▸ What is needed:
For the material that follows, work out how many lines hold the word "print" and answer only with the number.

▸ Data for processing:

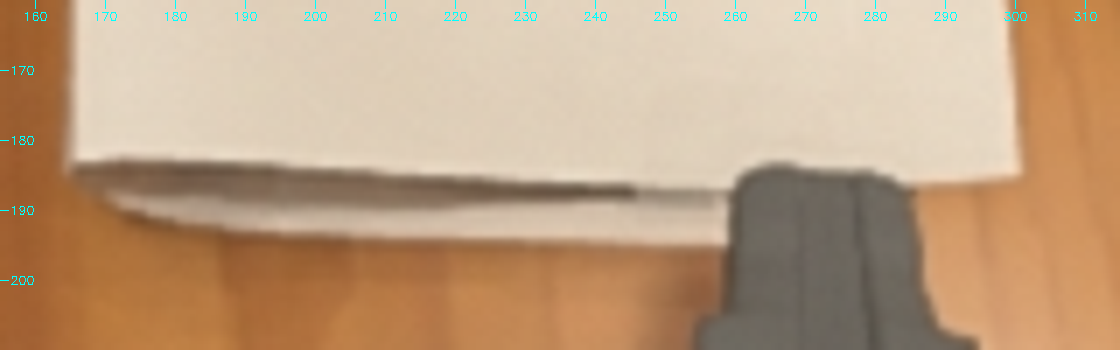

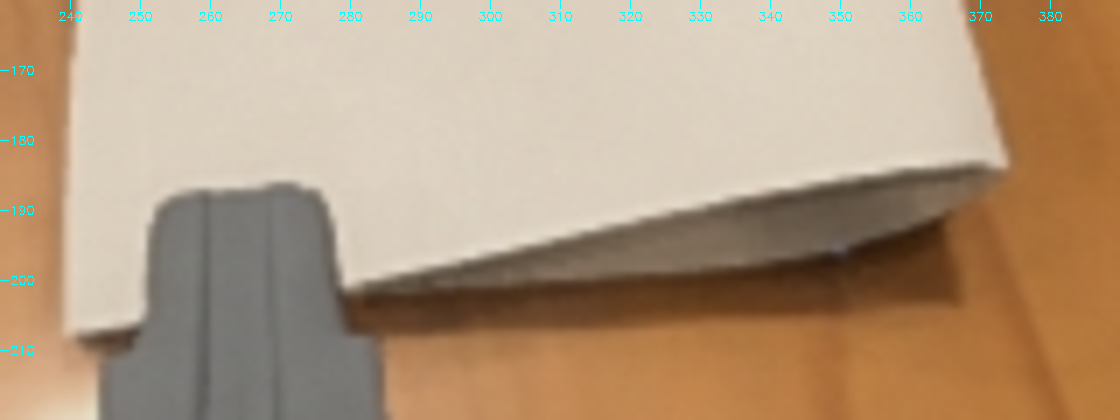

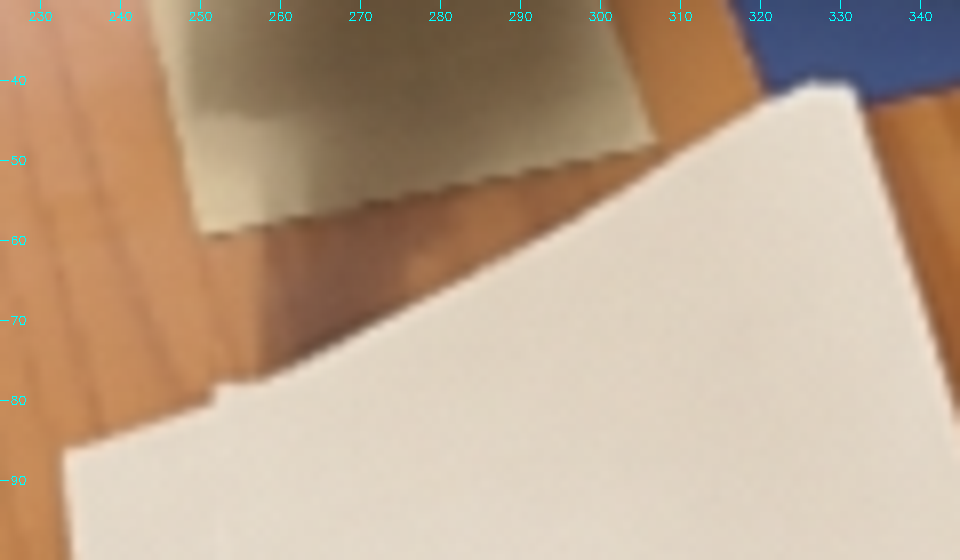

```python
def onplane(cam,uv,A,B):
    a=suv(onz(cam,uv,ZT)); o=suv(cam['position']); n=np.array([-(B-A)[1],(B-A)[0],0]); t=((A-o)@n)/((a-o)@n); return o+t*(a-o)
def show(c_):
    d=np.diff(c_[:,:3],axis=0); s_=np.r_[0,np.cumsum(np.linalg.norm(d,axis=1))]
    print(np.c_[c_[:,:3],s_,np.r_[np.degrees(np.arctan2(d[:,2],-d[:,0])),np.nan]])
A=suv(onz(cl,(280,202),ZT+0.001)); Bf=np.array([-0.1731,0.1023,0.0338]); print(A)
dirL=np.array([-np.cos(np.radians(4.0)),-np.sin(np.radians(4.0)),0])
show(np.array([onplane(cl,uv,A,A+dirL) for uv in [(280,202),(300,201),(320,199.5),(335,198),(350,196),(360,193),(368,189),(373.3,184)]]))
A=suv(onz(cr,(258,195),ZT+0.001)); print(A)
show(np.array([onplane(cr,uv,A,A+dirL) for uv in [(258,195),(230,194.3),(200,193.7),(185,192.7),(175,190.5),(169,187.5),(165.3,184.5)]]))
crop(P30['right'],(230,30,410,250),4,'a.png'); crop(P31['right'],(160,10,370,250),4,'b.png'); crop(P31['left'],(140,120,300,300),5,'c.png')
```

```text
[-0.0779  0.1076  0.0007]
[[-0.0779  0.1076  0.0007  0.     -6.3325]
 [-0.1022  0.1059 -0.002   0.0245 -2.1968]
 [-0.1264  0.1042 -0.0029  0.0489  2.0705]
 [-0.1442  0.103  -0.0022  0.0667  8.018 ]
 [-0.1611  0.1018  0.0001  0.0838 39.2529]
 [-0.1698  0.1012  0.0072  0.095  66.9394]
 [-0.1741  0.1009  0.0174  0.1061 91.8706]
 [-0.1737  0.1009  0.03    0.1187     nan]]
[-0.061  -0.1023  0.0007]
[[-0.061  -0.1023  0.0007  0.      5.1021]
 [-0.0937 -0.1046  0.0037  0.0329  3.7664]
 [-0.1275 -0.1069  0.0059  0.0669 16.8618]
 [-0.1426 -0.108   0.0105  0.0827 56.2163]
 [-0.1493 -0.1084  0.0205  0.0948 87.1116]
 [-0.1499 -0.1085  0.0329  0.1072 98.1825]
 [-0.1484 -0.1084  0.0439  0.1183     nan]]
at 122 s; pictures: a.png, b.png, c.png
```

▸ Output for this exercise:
3